Voici ce qui s'était passé :

Le 2 novembre 1793, deuxième jour de la deuxième décade du second mois de la seconde année républicaine, le citoyen Pierre-François Mourain, membre du comité de surveillance, établi aux Sables par le représentant Fayau, s'était transporté en vertu d'une commission de ce comité, au domicile de Boisson, sur les 3 heures de l'après-midi, pour apposer les scellés sur ses meubles. Il perquisitionna partout, fouilla tous les meubles à l'usage de l'ancienne soeur Saint Ambroise, et ne trouva, ainsi qu'il le relate au procès-verbal, que des livres de dévotion. Cependant, dans une petite boîte renfermant des rubans, il découvrit une pièce, une seule, qu'il qualifia de contre-révolutionnaire. C'était une lettre adressée à la citoyenne Fruchard, le 25 janvier 1791, signée G...., prêtre, laquelle fut annexée au procès-verbal.

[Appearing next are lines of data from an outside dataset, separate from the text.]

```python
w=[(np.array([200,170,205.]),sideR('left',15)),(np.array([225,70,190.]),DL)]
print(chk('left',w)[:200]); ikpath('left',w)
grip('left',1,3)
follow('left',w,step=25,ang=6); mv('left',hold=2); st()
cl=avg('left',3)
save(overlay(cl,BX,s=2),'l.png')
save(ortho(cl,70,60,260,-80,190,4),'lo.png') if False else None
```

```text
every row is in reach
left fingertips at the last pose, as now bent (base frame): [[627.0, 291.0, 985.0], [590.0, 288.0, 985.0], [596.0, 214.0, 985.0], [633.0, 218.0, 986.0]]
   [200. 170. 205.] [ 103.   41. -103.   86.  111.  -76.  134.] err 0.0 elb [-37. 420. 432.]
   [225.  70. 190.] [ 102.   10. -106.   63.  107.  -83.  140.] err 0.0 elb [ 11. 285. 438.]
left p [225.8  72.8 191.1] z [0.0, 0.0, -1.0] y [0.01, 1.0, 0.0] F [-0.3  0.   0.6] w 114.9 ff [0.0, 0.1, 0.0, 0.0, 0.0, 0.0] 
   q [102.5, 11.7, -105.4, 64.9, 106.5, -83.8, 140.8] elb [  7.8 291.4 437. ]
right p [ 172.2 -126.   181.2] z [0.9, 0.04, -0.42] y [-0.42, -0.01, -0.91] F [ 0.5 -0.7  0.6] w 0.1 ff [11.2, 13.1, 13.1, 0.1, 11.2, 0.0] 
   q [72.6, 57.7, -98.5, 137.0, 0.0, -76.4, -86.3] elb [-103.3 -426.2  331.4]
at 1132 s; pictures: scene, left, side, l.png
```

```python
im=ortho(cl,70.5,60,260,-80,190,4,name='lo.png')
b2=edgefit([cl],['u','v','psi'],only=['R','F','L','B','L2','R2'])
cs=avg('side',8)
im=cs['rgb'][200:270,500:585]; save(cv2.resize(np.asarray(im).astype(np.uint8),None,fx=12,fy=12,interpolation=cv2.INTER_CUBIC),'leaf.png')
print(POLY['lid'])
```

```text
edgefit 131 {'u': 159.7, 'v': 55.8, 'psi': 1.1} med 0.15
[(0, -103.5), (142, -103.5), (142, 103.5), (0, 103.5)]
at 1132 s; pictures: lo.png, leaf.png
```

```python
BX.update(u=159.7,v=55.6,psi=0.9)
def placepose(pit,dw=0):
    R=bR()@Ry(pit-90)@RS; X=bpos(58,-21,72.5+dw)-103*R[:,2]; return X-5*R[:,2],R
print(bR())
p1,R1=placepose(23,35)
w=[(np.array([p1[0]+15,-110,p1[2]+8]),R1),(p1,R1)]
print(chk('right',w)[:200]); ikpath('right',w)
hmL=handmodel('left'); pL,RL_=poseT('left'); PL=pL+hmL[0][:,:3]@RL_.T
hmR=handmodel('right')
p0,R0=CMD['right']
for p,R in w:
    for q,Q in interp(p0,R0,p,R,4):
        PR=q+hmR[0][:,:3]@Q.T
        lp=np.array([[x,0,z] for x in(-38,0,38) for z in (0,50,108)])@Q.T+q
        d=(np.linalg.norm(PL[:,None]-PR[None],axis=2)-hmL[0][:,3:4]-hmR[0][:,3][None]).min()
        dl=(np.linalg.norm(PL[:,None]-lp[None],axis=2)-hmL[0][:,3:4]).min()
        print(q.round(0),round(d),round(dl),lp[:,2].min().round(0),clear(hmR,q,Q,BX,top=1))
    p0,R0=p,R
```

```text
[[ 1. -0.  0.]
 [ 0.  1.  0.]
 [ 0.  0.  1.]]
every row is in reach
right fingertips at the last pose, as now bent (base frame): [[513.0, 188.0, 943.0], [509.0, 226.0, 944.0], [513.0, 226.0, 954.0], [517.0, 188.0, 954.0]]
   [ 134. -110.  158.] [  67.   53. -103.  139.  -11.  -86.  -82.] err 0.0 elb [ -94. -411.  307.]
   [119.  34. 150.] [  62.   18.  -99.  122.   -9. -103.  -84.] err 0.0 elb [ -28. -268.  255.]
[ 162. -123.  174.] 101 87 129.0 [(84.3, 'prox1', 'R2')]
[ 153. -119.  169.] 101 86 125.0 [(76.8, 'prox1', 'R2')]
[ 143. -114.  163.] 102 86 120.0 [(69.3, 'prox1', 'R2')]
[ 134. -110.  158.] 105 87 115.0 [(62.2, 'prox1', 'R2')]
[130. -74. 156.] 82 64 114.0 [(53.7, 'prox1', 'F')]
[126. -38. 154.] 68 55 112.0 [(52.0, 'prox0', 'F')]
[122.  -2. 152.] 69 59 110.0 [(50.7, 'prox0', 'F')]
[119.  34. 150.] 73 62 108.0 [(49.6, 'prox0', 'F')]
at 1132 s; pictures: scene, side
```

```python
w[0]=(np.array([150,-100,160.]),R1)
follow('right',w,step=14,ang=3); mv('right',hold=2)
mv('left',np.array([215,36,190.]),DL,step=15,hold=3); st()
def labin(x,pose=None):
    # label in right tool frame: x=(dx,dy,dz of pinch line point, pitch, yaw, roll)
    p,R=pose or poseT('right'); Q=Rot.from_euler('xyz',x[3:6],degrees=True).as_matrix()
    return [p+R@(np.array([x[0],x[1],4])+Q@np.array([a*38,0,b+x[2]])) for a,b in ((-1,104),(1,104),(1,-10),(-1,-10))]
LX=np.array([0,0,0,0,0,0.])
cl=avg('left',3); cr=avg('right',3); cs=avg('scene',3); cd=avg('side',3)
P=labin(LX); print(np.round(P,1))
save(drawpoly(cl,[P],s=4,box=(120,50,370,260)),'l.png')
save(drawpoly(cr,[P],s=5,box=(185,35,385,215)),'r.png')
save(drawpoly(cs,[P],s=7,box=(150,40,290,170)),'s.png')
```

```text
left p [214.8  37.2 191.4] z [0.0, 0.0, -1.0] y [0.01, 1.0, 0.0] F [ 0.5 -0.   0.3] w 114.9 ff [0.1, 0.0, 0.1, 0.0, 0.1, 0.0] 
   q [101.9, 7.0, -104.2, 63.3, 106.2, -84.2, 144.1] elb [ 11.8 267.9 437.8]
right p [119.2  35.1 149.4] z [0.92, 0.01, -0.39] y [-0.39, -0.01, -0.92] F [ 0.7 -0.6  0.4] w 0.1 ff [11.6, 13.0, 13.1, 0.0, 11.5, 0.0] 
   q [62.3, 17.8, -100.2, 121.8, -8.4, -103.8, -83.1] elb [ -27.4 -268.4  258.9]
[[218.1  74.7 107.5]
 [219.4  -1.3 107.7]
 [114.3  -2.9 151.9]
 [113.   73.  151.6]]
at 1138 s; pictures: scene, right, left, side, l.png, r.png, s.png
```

Cette lettre absolument sans portée, était d'un de ses neveux, l'abbé Guérineau, vicaire de Triaize ; et bien que, plus tard, elle fut reconnue moins contre-révolutionnaire que ne le disait le rapport du comité de surveillance, sa destinataire n'en fut pas moins gardée en détention comme fanatique et opposée au nouveau gouvernement.

Voici du reste, le texte de cette lettre mentionnée dans le procès-verbal ci-dessus.

"A Madame, Mme de Saint-Ambroise T.-D., religieuse au couvent des Ursulines de Luçon
De T.... 25 janvier 91
Ma très chère parente,
... A l'égard de la prestation du serment civique, vous pouvez et vous devez être, ma chère cousine, parfaitement tranquille. Non, certes je ne le ferai jamais ce serment odieux et abominable, tant que les choses resteront dans leur état actuel. C'est un parti que j'ai pris, non d'après aucune sollicitation particulière, pas même d'après l'exemple de nos illustres et vertueux prélats, mais bien d'après la connaissance des principes invariables que je me ferai toujours un devoir rigoureux de suivre, et auxquels je sacrifierai, s'il le faut, tout intérêt temporel dans le cas d'alternative. Il fut publié ici, dimanche dernier, ce trop fameux décret. Dimanche prochain, la municipalité, ainsi qu'il lui est strictement ordonné, va informer le procureur sindic du directoire de notre refus à mon curé et à moi. Nous en attendons tranquillement les suites, quelque fâcheuses qu'elles puissent être ; et nous sommes bien décidés à ne partir qu'à la dernière extrémité. Telles sont aussi les dispositions de nos curés voisins. J'ai appris avec douleur le départ des jeunes séminaristes, de Fruchard entre autres. - Nous sommes dans les mains de la Providence. Rien ne se fait sans ses ordres. Apprenons à nous résigner entièrement. C'est le seul moyen de conserver la paix et la tranquillité de l'âme, au milieu des contradictions et des persécutions ...
G...., prêtre."

Les causes de son arrestation sont ainsi indiquées dans des documents officiels :

"La Fruchard, ci-devant religieuse au Bernard, dans ce district ..., habitait un village de la commune du Bernard, le seul village d'icelle qui ait fourni des hommes aux brigands ; on attribue ce malheur aux prédications fanatiques de cette religieuse qui n'a pas abjuré ses principes."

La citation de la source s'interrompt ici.